Abby había heredado la personalidad amble y el amor por el arte de su abuela. Esta había usado todo su tiempo en las montañas para escribir canciones, y había aprendido por sí sola cómo soplar vidrio. Su abuelo había adoptado aquel entretenimiento al cabo de poco, y acabó convirtiéndose en un negocio más gracias a la ayuda de Internet. En los últimos seis años Abby se había hecho un nombre a nivel internacional con sus preciosas creaciones.
Edna y Abby pasaron la siguiente media hora poniéndose al día sobre la familia de la primera, que vivía en Sacramento, y sobre los contratos que tenía la segunda con diferentes museos que deseaban exponer su obra. Bo se contentó con tumbarse sobre la alfombra, frente a la chimenea, observando su pelota de tenis.
Al cabo de poco Abby se encontró mirando cómo desaparecía la luz de los faros traseros de la camioneta de Edna según se alejaba por el empinado sendero que llevaba a su hogar.
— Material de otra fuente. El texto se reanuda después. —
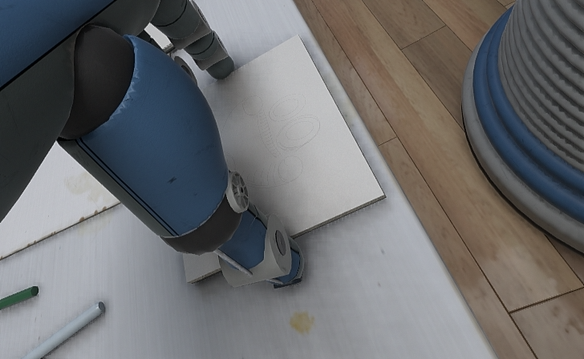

Llamó a Bo para que volviera cuando este intentó seguir la camioneta, y se rio cuando el perro empezó a correr de un lado a otro, intentando decidir con quién quería quedarse. Solo hizo falta la promesa de algo de comida para conseguir que volviera a subir corriendo los escalones de la cabaña y se adentrase en su cálido interior.